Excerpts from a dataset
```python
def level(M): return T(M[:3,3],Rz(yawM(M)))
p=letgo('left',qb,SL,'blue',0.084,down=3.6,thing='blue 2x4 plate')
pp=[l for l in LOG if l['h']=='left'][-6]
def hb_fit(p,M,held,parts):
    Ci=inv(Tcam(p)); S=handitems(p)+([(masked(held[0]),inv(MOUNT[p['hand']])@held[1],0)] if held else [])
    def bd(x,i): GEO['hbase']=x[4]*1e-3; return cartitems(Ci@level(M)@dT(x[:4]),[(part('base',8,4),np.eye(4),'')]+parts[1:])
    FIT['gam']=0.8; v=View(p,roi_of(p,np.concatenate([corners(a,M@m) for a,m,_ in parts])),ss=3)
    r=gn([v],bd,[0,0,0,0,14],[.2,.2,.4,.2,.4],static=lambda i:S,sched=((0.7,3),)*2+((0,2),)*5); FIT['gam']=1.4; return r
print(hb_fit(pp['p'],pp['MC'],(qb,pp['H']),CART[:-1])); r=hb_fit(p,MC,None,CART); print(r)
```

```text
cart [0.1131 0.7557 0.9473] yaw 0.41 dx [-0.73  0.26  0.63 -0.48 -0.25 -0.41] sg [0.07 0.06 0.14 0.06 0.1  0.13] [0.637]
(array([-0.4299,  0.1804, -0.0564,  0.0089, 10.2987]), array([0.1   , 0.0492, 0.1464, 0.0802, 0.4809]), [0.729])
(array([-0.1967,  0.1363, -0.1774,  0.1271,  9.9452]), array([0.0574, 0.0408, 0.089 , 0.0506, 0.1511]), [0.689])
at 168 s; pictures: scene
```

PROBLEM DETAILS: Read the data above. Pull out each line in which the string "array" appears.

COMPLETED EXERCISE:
(array([-0.4299,  0.1804, -0.0564,  0.0089, 10.2987]), array([0.1   , 0.0492, 0.1464, 0.0802, 0.4809]), [0.729])
(array([-0.1967,  0.1363, -0.1774,  0.1271,  9.9452]), array([0.0574, 0.0408, 0.089 , 0.0506, 0.1511]), [0.689])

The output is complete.